Esta conciencia crítica frente a las normas del ambiente, aceptadas
en forma no crítica, y frente a las exigencias de las tendencias
del yo, naturalmente, existe primero en medida muy limitada y, en
principio, se alcanza siempre con lentitud, con una lentitud
gradualmente distinta en cada caso, puesto que la actitud y el
clima reflexivos dependen siempre de los conocimientos directos y
de las deciciones, que se transforman con el desarrollo progresivo
de la personalidad y nunca pueden quedar sometidos a una reflexión
plena. Debido a ello, una crítica actuación ética que se distancie
de una moral falta de crítica, en todos los casos sólo es posible
en una medida limitada y depende de la acuñación del desarrollo de
la personalidad.
Por lo menos hasta cierto grado, la ética implicada en el
«super-yo» señala a dicho desarrollo un cauce que dificulta las
tomas de posición genuinamente éticas, pues, sin fundamento, sólo a
causa de la educación, se atribuye un valor absoluto a determinadas
concepciones tradicionales (--> ética).
medida que el comportamiento contrario a ella se presente a su
autor como algo que, no sólo hace mala la acción particular, sino
que hace malo al hombre.
Únicamente cuando la maduración de la personalidad haya alcanzado
ese punto, se podrá hablar de una actuación moral cualificada.
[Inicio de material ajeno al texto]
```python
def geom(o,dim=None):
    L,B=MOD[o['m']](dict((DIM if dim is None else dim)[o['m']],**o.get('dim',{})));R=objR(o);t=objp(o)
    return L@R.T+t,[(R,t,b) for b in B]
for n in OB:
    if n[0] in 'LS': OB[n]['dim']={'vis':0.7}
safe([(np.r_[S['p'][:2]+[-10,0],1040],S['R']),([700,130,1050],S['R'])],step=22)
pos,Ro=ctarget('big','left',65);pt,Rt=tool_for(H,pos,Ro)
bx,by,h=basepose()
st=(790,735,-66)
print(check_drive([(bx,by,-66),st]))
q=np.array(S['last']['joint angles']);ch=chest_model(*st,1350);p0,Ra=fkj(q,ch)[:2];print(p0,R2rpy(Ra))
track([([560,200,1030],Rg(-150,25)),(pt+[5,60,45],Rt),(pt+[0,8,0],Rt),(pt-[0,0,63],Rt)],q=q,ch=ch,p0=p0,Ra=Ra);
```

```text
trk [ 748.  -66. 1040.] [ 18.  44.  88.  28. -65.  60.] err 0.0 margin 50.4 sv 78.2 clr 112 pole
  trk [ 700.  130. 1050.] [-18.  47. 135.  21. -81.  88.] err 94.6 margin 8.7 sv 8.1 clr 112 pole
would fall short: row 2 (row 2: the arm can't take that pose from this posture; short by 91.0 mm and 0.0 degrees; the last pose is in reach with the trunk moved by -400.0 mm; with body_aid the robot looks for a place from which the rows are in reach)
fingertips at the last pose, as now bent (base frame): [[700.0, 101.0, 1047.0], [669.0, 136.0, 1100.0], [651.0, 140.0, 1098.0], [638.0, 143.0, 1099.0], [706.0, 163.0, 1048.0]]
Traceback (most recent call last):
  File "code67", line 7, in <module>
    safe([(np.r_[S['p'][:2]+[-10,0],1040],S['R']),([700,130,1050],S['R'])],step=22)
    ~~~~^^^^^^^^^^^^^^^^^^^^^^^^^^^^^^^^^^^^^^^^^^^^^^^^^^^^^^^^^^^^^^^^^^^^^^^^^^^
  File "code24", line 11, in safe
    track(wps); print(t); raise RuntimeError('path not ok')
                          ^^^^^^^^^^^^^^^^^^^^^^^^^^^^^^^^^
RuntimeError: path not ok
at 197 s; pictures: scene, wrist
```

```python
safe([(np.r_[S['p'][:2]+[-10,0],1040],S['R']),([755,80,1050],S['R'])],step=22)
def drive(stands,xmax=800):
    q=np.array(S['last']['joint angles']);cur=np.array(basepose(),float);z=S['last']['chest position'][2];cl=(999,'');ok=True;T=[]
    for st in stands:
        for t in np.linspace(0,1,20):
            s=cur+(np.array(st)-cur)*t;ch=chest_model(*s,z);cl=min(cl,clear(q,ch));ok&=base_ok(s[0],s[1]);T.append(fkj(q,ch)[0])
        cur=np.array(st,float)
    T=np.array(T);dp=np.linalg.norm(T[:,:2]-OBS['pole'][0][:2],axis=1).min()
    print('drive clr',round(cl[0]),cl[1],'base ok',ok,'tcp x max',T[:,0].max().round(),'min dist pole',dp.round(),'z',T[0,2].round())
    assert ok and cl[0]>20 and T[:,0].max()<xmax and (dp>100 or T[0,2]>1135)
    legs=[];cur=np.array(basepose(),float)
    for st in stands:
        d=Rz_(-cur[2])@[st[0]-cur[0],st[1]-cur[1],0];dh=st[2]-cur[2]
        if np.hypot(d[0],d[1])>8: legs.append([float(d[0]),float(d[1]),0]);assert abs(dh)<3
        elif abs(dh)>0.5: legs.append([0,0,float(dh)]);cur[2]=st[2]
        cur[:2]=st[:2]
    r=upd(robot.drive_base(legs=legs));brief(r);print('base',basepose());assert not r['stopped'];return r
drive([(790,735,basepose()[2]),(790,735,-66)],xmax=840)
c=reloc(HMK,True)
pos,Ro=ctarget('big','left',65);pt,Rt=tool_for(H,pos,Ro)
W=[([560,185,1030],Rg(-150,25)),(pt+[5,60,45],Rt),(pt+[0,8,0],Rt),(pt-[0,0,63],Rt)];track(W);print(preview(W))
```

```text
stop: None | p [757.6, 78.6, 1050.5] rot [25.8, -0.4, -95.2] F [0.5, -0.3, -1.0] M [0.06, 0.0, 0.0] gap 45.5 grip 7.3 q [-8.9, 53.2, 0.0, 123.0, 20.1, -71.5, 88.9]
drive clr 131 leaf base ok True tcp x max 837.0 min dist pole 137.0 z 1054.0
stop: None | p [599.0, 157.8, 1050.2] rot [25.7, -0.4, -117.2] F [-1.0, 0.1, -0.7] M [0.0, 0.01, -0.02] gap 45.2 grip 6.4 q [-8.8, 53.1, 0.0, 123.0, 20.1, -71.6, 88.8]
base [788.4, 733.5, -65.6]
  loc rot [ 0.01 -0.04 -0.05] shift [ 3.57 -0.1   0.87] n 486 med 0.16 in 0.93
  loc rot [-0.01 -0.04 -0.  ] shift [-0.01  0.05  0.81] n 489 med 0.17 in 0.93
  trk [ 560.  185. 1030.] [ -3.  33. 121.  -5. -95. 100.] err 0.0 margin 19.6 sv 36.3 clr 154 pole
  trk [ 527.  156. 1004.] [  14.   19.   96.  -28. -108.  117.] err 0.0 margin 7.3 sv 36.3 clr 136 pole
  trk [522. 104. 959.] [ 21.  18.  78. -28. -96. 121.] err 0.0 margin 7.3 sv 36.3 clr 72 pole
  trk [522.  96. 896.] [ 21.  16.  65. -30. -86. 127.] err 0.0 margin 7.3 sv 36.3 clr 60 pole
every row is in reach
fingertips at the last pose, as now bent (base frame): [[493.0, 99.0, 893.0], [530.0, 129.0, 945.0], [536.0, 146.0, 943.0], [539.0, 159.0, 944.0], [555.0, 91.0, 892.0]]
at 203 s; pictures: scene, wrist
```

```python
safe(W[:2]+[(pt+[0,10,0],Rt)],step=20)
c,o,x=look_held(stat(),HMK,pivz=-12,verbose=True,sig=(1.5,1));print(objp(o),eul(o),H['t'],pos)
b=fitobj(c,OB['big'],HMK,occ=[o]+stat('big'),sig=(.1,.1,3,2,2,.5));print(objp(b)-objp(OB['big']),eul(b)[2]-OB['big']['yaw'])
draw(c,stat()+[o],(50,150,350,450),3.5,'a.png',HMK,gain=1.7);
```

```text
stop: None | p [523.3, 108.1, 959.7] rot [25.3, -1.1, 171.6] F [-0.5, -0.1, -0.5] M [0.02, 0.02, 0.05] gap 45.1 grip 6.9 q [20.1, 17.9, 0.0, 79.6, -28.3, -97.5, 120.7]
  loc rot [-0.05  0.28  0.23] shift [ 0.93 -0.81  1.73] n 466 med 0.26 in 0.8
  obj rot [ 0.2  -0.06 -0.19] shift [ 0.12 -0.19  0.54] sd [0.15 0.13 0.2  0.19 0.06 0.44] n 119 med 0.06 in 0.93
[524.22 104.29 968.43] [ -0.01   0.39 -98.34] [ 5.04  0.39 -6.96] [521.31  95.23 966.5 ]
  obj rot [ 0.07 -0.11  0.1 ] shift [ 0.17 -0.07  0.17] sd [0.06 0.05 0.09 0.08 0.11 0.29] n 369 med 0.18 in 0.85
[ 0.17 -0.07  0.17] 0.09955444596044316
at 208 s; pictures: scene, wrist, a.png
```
La
presuposición para ello es:
a) la experiencia subjetiva de la propia singularidad, la cual se
inicia generalmente por el confrontamiento con el despertar de la
-> sexualidad y con todos los fenómenos que lo acompañan;
b) el desarrollo de la capacidad crítica de distinción, basado en
la experiencia y en la enseñanza, en tal medida que se pueda
comprender la transcendencia de la acción para la propia vida y se
tenga capacidad de ponderar suficientemente, es decir,
esencialmente, la importancia definitiva para el futuro de las
relaciones con el mundo circundante.
c) una vinculación tan amplia a la dignidad de la persona, que ésta
sea reconocida como algo que debe ser respetado y amado por sí
mismo; pues ahora el joven, debido a una capacidad de amor que le
libera de la prisión en el yo, está en situación de comprender
suficientemente al otro en su subjetividad y en las exigencias que
ella comporta. Precisamente esta capacidad de distinción y sobre
todo esta capacidad de amor, por lo común, no se dan ya con el
final de la pubertad física, y no deberían ser precipitadamente
supuestas en los años jóvenes.
2. Bajo la perspectiva filosófica, podemos hablar de un a.m.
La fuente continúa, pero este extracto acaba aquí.